Tüp bebek tedavisi hemen hemen herkese uygulanabilen bir tedavi yöntemidir. Çiftin birinde ya da ikisinde görülen doğurganlık önleyici durumlar olduğunda tüp bebek tedavisi devreye girer. Doğurganlık önleyici durum laboratuar ortamında tıbbi açıdan desteklenerek halledilmeye çalışılmaktadır. Bir nevi yardımcı üreme olarak da nitelendirilen bu yöntemin en son noktasında ise annede gerçekleşen yumurta döllenmesinin laboratuar ortamında tıbben gerçekleştirilmesi söz konusudur.

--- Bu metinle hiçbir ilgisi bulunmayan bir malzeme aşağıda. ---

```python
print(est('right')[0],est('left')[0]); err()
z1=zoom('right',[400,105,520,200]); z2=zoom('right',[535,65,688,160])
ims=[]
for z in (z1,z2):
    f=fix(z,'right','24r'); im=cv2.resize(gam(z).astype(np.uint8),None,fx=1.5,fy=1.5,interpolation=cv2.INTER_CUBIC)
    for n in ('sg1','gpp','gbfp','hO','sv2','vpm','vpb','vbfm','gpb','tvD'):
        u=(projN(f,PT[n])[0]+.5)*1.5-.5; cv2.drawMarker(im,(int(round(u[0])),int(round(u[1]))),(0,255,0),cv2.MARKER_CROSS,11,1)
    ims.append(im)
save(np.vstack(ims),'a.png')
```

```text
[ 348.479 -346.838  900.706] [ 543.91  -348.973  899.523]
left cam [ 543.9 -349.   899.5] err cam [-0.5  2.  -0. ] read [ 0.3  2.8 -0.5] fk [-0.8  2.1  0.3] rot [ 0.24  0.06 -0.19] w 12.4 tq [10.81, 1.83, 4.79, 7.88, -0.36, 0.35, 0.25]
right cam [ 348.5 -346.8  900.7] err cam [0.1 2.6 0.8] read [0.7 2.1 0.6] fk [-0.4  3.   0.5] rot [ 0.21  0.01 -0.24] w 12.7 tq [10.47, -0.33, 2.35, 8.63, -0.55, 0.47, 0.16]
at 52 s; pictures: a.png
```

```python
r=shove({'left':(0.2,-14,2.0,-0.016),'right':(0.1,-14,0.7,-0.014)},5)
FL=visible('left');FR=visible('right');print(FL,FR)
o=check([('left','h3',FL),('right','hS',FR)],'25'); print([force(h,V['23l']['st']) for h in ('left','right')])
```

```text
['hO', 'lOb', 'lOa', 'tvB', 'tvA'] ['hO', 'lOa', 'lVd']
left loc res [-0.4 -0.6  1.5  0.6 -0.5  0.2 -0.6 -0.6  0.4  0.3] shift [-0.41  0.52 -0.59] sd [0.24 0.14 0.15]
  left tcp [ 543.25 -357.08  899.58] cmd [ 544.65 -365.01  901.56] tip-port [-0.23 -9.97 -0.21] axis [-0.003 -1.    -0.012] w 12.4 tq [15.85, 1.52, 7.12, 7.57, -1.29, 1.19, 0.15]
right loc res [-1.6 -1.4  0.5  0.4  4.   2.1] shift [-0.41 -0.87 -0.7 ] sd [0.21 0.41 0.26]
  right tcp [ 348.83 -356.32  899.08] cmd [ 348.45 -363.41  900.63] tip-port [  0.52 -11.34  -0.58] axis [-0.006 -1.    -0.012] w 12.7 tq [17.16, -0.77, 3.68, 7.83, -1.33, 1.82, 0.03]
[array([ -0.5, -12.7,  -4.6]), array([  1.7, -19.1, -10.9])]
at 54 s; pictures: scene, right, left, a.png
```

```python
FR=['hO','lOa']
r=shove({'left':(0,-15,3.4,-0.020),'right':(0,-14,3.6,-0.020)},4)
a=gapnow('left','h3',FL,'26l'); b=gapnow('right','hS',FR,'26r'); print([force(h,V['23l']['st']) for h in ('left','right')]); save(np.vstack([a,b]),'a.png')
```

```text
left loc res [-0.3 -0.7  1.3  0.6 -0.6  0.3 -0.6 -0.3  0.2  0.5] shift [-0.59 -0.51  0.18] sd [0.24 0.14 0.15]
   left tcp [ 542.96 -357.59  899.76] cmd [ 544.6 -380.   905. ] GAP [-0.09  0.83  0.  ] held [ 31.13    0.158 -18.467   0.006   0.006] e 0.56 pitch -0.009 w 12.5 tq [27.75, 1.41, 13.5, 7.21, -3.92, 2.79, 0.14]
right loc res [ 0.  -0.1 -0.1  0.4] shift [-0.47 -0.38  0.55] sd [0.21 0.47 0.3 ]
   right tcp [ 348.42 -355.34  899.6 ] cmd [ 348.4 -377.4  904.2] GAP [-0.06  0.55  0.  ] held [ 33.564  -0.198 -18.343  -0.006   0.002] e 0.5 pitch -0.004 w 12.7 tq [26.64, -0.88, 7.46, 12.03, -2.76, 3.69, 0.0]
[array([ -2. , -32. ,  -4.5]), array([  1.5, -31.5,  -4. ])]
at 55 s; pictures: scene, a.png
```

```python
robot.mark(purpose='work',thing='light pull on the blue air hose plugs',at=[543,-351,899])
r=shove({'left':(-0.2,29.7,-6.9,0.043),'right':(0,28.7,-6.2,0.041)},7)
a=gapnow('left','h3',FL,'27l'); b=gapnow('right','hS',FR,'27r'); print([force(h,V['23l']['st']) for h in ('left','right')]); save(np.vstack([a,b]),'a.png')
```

Tüp bebek tedavisi bebek sahibi olmak isteyen, bu konuda zorlanan ve bu tedaviye ihtiyaç duyan hemen hemen her birey için mümkün olan bir tedavi yöntemidir. Bu yöntem sayesinde yardım alarak bebek sahibi olmanız çoğunlukla her birey için mümkündür. Tüp bebek tedavisi çoğunlukla kısırlık, sperm kalitesi düşüklüğü, enfeksiyon, aşırı kilo ya da ileri yaş durumlarında başvurulan bir yöntemdir. Eğer her iki aday için de mümkünse tüp bebek tedavisine başlanmaktadır.
Tüp Bebek Tedavisi Nasıl Yapılmaktadır?
Basit yöntemle anlatmak gerekirse kadının üreme organından alınan yumurta ile erkeğin üreme organından alınan sperm laboratuar ortamında döllenmektedir. Yavaş yavaş döllenen yumurtalar laboratuar ortamında takip edilmektedir. Laboratuar ortamında takip edilen yumurtalar bölünmeye ve embriyo adını verdiğimiz bir sonraki aşamaya geçmeye başlar. Döllenen yumurtalar embriyo aşamasında hala laboratuar ortamında bulunmaktadır.

Daha sonra laboratuar ortamında döllenen yumurtalar, embriyoya dönüştükten sonra anne adayının rahmine yerleştirilmektedir. Döllenen yumurtalar anne adayının rahmine yerleştirildikten sonra süreç normal gebelik süreci gibi işlemeye devam eder. Bu noktaya gelene kadar sadece yumurtaların döllenme işlemi laboratuar ortamında yapılmaktadır. Sperm ve yumurtanın döllenme işlemi laboratuar ortamında yardım alınarak yapılır. Döllenme işleminden sonra bölünen yumurtalar anne adayının rahmine yerleştirilmektedir.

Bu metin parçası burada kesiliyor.